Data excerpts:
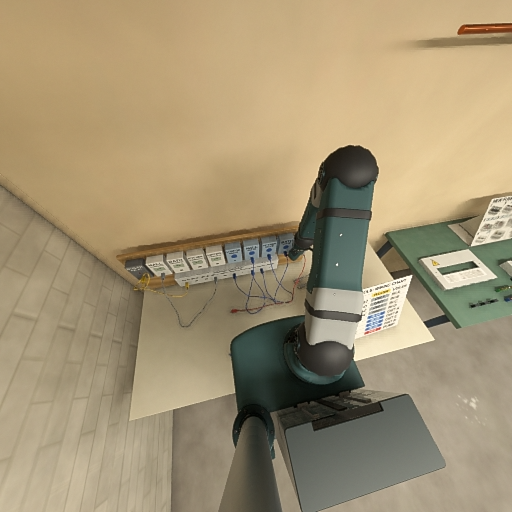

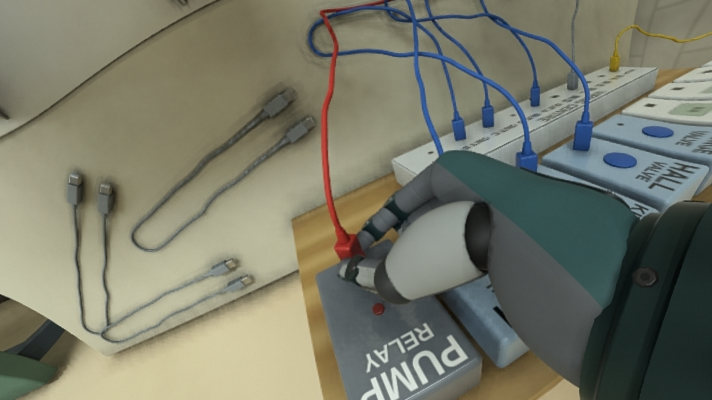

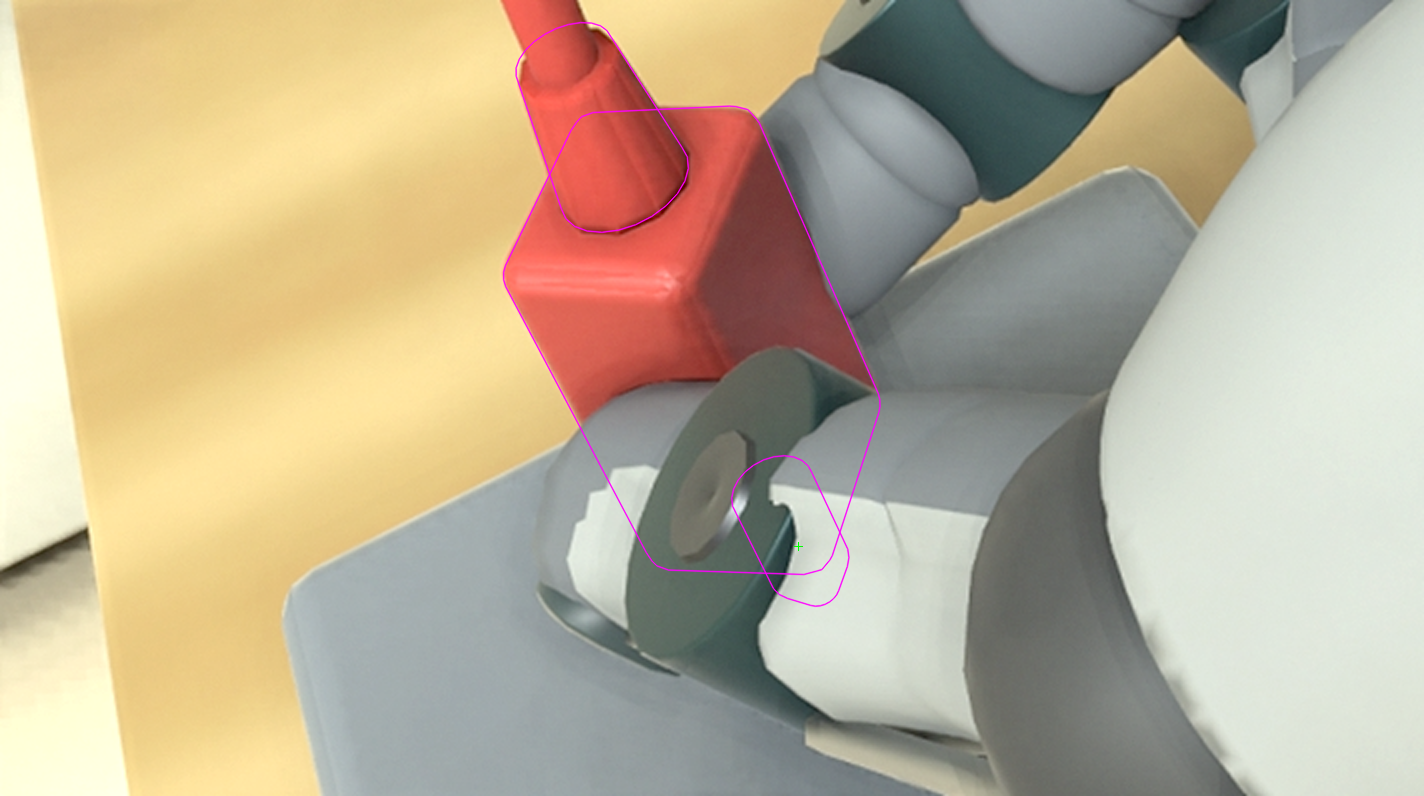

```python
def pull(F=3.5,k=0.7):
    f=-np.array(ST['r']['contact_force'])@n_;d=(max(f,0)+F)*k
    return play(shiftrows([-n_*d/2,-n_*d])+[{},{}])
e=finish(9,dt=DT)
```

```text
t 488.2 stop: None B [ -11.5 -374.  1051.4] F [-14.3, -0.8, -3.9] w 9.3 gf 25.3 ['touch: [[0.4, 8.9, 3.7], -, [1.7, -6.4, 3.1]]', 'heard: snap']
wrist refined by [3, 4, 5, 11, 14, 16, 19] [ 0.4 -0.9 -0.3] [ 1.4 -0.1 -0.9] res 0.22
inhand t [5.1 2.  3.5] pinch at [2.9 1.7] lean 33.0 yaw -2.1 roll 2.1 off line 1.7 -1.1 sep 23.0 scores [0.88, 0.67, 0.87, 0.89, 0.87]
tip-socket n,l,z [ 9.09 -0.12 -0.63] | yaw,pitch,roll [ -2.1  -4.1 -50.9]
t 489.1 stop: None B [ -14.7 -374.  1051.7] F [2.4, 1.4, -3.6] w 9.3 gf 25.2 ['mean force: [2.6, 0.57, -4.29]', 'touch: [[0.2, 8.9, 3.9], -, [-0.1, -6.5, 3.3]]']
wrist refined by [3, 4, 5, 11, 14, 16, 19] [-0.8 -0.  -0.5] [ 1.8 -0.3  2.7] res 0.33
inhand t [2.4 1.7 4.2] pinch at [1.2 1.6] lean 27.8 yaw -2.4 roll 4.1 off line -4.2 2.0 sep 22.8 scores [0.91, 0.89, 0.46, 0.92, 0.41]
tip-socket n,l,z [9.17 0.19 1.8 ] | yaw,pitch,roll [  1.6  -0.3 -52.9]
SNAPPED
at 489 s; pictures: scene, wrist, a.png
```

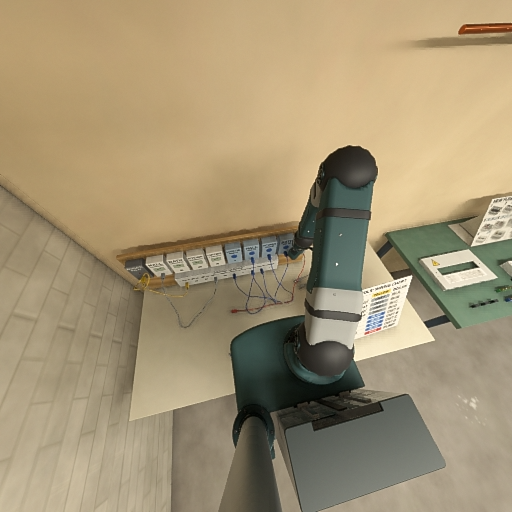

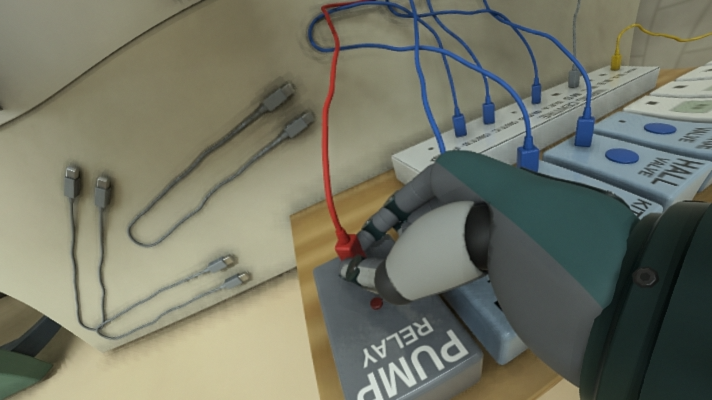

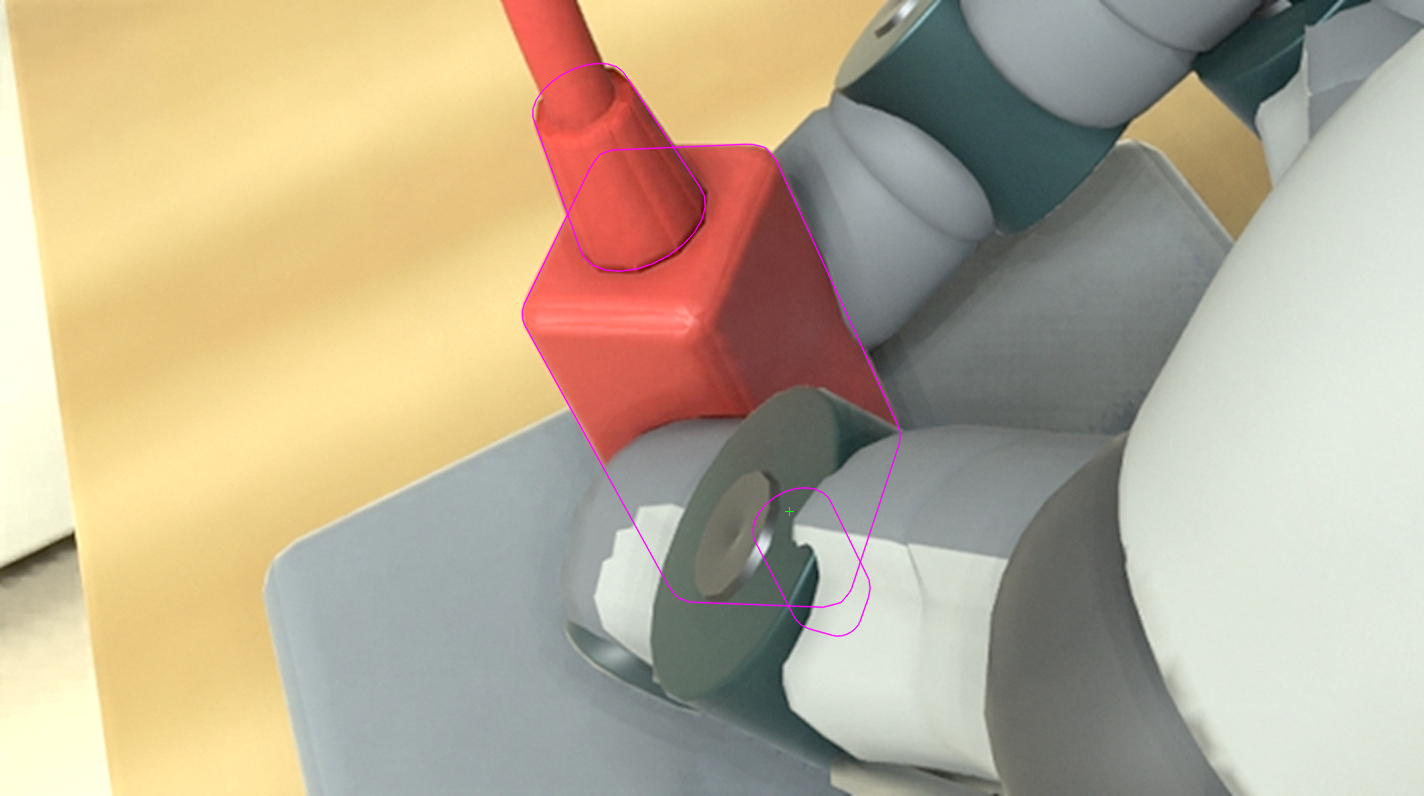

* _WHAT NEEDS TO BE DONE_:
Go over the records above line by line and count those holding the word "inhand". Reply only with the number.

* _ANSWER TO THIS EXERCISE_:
2